18. A stabilizer as recited in claim 11, wherein the leakage control system includes a plurality of peripheral ducts formed in the piston.

19. A stabilizer as recited in claim 18, further comprising one or more o-rings engageable with the plurality of peripheral ducts.

20. A piston assembly for an accumulator, comprising:

a cylindrical body slidably insertable in the accumulator, the body having a leading end and a trailing end;

a groove circumferentially formed in the cylindrical body adjacent the trailing end of the cylindrical body;

an annular closure device mounted in the groove;

a slot circumferentially formed in the cylindrical body adjacent the leading end of the cylindrical body;

a sealing ring assemblage installed in the slot;

an indenture interposed in the cylindrical body between the groove and the slot; and

a lubric sleeve set in the indenture.

21. A piston assembly as recited in claim 20, wherein the accumulator is a hollow housing having an inner surface and an outer surface.

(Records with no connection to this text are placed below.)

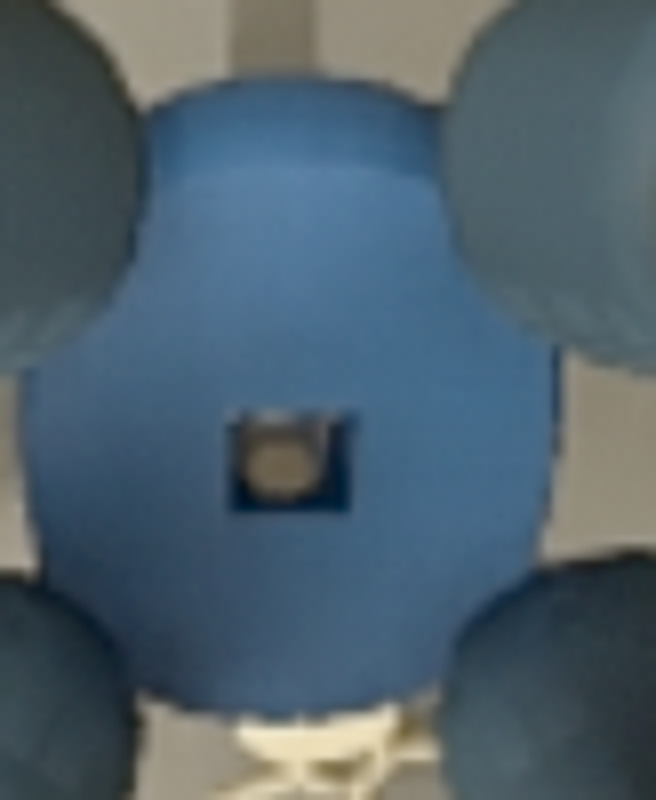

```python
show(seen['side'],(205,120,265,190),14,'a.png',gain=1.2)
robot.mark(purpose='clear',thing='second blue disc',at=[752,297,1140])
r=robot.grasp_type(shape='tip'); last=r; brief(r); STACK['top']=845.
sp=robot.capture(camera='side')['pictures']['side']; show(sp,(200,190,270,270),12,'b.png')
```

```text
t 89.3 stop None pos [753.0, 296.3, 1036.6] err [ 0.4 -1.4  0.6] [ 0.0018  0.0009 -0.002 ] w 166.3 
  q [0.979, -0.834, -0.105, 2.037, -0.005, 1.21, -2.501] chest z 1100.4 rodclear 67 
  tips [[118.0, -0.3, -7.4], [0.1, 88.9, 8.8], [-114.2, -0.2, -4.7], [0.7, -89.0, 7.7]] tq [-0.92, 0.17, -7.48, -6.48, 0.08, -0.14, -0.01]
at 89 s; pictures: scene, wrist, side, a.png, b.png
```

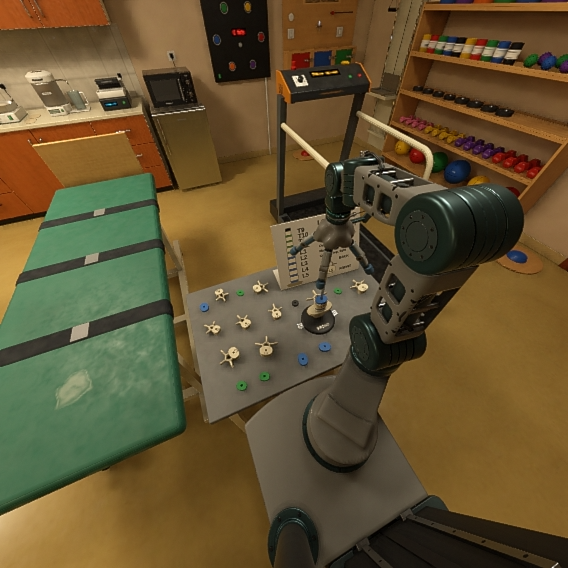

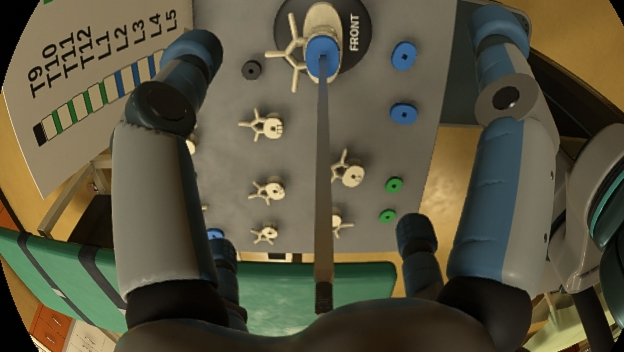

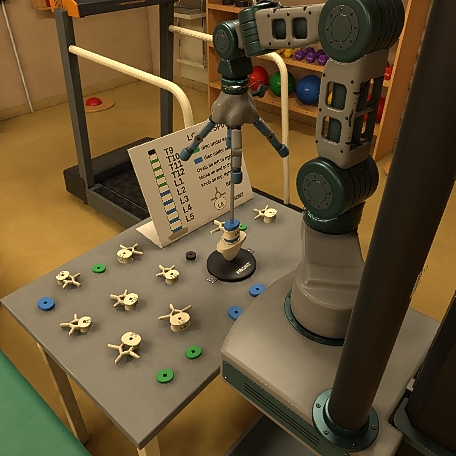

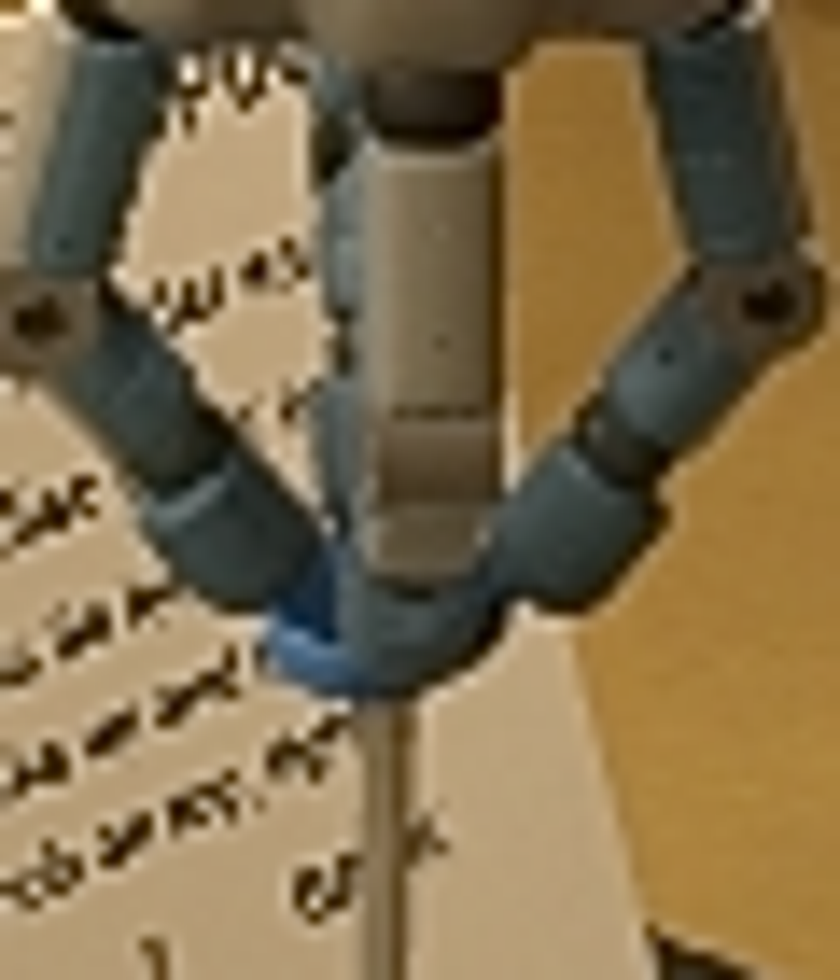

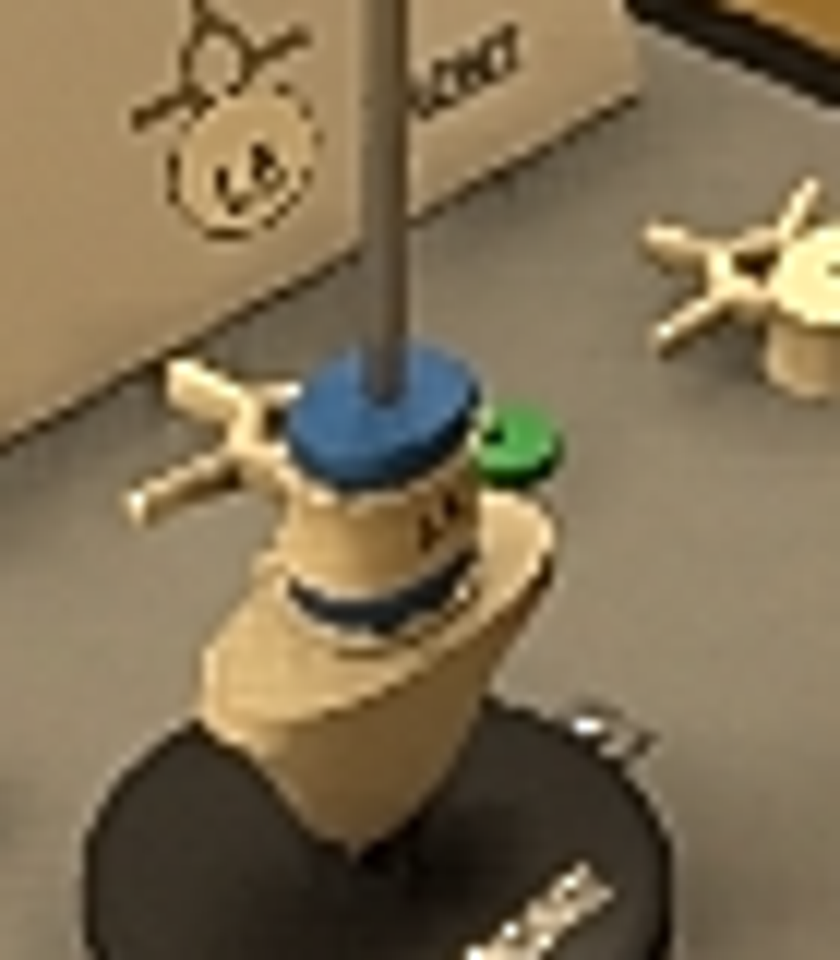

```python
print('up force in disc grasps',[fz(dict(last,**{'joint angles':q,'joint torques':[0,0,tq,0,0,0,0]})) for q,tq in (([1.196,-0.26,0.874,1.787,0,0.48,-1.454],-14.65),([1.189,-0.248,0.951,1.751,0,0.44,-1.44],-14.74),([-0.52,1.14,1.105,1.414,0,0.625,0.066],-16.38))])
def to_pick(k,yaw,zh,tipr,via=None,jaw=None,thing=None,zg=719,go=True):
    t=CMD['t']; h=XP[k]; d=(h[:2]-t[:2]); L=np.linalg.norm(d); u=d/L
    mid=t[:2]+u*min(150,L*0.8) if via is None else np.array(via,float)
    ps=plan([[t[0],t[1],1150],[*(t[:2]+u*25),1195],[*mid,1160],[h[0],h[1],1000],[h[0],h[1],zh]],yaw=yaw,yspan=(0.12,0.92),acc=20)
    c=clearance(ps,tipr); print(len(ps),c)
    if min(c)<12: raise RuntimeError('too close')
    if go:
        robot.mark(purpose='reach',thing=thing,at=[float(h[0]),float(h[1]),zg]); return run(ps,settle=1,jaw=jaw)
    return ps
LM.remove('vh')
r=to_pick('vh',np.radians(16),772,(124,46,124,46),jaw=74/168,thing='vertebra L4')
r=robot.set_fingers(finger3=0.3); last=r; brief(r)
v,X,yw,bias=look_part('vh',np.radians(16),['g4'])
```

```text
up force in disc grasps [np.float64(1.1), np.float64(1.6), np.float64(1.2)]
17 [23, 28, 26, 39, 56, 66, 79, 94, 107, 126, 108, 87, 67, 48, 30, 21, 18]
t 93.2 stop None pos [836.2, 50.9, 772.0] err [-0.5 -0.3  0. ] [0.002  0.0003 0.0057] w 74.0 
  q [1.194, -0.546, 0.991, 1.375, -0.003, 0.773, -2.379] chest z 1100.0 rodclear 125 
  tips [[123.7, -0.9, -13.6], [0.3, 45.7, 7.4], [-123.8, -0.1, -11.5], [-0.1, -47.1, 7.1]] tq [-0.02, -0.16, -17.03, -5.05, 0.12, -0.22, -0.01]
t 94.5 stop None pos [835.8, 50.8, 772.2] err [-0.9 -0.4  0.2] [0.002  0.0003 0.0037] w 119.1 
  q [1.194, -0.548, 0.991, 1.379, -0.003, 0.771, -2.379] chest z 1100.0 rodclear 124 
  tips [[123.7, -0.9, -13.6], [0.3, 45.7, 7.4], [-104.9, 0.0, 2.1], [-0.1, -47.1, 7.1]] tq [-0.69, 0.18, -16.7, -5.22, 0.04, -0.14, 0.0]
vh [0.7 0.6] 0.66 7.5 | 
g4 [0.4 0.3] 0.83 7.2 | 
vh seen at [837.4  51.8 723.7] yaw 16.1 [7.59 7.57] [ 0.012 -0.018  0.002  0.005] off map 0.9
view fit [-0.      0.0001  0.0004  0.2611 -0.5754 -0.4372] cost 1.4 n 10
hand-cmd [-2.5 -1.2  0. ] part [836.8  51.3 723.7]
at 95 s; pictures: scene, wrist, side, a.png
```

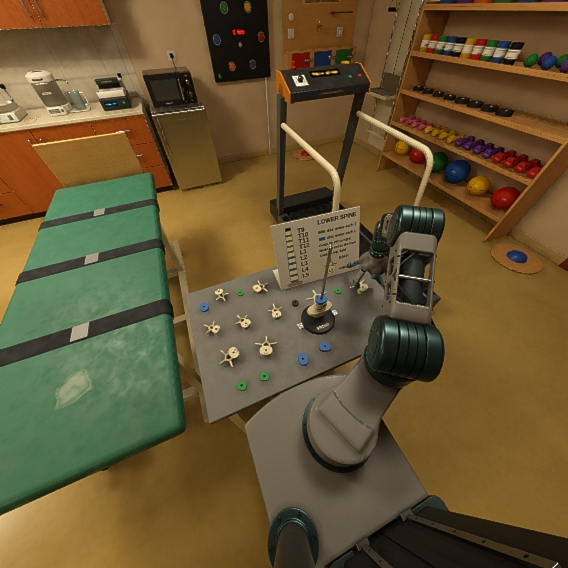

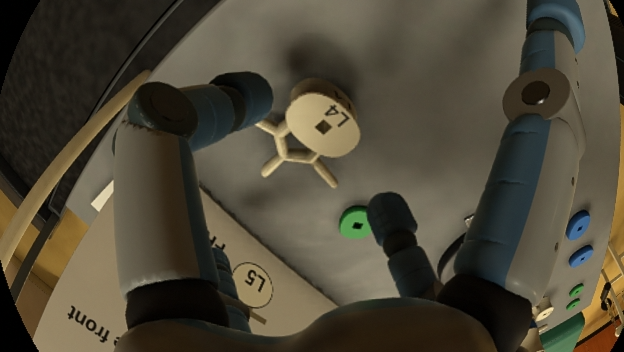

22. A piston assembly as recited in claim 20, wherein the annular closure device includes one or more applicators contactable with the inner surface of the accumulator.

23. A piston assembly as recited in claim 22, wherein the one or more applicators is selected from the group of applicators consisting of applicators, blades, spreaders, wipers, squeegees, brushes, and sponge-type devices.

24. A piston assembly as recited in claim 23, wherein the one or more applicator is formed from a nitrile material.

25. A piston assembly as recited in claim 24, wherein the one or more applicators is formed for holding a lubricant.

26. A piston assembly as recited in claim 25, wherein the lubricant is a Teflon® lubricant.

27. A piston assembly as recited in claim 20, wherein the annular closure device includes one or more gaskets engageable with the groove.

28. A piston assembly as recited in claim 20, wherein the sealing ring assemblage includes one or more applicators.

29. A piston assembly as recited in claim 28, wherein the one or more applicators is a polyurethane insert formed with a serrated cross-sectional edge contactable with the inner surface of the hollow housing.

30. A piston assembly as recited in claim 20, further comprising a gasket engageable with the slot.

31. A piston assembly as recited in claim 20, wherein the lubric sleeve includes one or more applicators contactable with the inner surface of the hollow housing.

32. A piston assembly as recited in claim 20, wherein the indenture and the one or more applicator define a reservoir for holding a lubricant.

33. A method for dampening vehicular motion, comprising:

determining the ride characteristics of the vehicle;

designing a ride stabilizing system for the vehicle;

manufacturing one or more ride stabilizing systems for installation on a vehicle; and

installing the one or more ride stabilizing systems on the vehicle.

34. A method for dampening vehicular motion as recited in claim 33, wherein the designing step includes the substeps of:

forming a housing to include a hollow cavity;

installing a bridge within the hollow cavity for dividing the cavity into at least two chambers;

mounting a valve in opposing ends of the housing for injecting variable volumes of gas into the at least two chambers;

forming a port in the bridge for fluid communication between the cavity and a fluid source;

shaping a piston for slideable positioning in the at least two chambers; and

mounting a leakage control assembly on the piston.

35. A method for dampening vehicular motion as recited in claim 34, wherein the housing forming step includes the substep of shaping the at least two chambers into varying dimensions.

36. A method for dampening vehicular motion as recited in claim 35, wherein the piston shaping step includes the substeps of:

forming the piston with a leading end and a trailing end;

installing the piston in the housing for trailing end contact with the fluid; and

installing the piston in the housing for leading end contact with a gas.

37. A method for dampening vehicular motion as recited in claim 36, wherein the leakage control assembly mounting step includes the substeps of:

forming a plurality of ducts in the piston;

mounting a plurality of applicators in the plurality of ducts;

dimensioning the plurality of applicators for contact with the sides of the at least two chambers; and

placing at least one o-rings in the plurality of ducts.